If you decide to expand your comfort zone, it is a painful process. You have to overcome years of boundaries formed in your mind. Your fears will have to be faced, but you can do it. An excellent way to describe your comfort zone is to think about a dog and an electric fence.
When my wife and I were in Colorado, I noticed our friends’ neighborhood had no fences to separate the properties. In Florida, almost everyone builds fences around their property. I inquired as to why they did not build fences. The reason is that they have herds of elk, deer, and even the occasional bear wandering through the neighborhood. Therefore, the HOA outlawed fences.
Our friends have two large dogs, so they put an underground electric fence as a boundary. The dogs can run around the yard, but if they try to leave they get a mild electric shock. This teaches them how far they can go. Inside the underground fence is the dog’s comfort zone. It becomes painful when they try to go outside of this boundary. You are no different. You have created a boundary that becomes painful when you go outside it.
The dogs manifest a fear of the edge of the property. When they try to leave, they feel the discomfort of the collar and go back to their comfort zone. They are happy in there. This area is their warm and fuzzy place.
Expanding Their Horizons
What happens when one dog decides they want to expand their horizons and leave? Maybe the dog is a male and sees a beautiful female dog a few houses away. First, they would slowly approach the edge, receive the shock, and jump back. Their desire to meet this female is strong. Instead of going back to their comfort zone, this time the dog stays and tries again.
Each time they receive the shock, it gets less painful. The dog is becoming comfortable being uncomfortable. With each try, the dog gets farther and farther until they break free of the pain. They now have new areas to explore and sniff. New experiences are waiting for them, along with the female dog.
Was it painful? Yes! Why didn’t they go back to their comfort zone? Because their reason for wanting to get out of the yard (the female) was bigger and more powerful than the pain. As a result, they expanded their comfort zone.

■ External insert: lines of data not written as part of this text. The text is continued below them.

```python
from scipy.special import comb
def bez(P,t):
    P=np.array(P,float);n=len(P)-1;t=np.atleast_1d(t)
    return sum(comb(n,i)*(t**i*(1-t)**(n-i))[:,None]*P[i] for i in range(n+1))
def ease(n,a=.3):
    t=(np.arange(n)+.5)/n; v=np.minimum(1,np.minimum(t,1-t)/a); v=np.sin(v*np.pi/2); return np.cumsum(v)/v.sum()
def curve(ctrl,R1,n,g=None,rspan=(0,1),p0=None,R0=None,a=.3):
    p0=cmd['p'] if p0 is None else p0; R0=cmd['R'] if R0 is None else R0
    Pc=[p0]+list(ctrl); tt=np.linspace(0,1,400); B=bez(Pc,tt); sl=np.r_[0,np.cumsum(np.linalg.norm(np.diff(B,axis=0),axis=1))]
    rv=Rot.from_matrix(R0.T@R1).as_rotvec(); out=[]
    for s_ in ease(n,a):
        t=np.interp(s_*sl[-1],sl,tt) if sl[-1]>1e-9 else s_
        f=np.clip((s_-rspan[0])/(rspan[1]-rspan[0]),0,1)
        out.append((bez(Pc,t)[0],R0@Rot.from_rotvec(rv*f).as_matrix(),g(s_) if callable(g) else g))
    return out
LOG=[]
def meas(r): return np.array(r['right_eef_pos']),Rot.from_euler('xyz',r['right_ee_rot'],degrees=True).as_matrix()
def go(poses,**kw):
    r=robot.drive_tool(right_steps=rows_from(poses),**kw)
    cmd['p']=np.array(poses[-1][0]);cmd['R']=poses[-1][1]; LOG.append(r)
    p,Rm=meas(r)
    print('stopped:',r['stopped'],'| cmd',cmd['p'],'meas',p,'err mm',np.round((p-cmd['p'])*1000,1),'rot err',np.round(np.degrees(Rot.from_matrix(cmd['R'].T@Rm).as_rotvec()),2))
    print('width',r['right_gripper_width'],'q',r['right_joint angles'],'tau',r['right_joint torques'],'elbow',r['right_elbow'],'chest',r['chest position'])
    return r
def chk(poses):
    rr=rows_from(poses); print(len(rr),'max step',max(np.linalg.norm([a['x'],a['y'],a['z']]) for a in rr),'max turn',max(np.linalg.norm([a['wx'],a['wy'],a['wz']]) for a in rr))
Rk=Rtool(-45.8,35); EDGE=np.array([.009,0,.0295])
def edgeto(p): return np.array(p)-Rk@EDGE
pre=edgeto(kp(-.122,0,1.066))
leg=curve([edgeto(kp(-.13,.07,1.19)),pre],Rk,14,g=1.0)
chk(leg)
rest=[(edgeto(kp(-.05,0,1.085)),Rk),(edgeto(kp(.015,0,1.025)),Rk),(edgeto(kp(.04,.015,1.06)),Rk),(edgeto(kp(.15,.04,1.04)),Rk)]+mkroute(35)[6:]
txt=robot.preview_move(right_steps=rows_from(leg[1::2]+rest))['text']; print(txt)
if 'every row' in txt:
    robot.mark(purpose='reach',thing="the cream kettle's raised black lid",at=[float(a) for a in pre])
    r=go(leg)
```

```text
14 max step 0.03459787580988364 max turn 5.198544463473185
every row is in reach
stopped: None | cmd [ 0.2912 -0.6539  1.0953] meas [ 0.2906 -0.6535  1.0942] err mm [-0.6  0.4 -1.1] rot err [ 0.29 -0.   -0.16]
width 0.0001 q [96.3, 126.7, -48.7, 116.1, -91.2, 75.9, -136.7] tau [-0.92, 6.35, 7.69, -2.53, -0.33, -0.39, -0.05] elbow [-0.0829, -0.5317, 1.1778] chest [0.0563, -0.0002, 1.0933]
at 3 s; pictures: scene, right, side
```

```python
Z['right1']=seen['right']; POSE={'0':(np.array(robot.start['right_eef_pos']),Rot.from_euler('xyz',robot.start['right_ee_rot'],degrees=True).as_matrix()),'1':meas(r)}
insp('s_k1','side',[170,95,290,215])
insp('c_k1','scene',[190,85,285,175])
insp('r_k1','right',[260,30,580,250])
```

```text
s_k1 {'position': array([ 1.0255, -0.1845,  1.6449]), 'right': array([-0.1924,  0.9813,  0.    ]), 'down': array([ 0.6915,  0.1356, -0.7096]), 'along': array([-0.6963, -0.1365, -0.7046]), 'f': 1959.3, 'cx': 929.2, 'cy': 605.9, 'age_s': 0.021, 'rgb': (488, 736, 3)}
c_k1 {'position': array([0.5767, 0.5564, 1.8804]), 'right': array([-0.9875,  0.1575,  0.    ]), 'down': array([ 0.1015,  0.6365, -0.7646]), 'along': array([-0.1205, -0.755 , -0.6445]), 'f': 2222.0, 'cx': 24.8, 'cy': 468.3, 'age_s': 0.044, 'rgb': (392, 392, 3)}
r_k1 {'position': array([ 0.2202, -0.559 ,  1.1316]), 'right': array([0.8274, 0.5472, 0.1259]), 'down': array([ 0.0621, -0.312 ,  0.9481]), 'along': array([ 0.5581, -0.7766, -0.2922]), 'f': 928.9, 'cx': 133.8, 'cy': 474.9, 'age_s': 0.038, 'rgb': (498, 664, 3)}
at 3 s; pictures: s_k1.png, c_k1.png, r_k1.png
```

If your reason for wanting to change your life is larger than the pain of leaving your comfort zone, you will do it. Slowly begin doing the things you are not comfortable doing. Try to do it a little at a time and the pain and discomfort will diminish. You will be expanding your comfort zone. You might even break free of it altogether.
Self-improvement is painful. You have to face your fears and deal with the past; your past has shaped you into the person you are today. You have the power to improve your future. Break out of your comfort zone for yourself and your family. Start doing those little things today!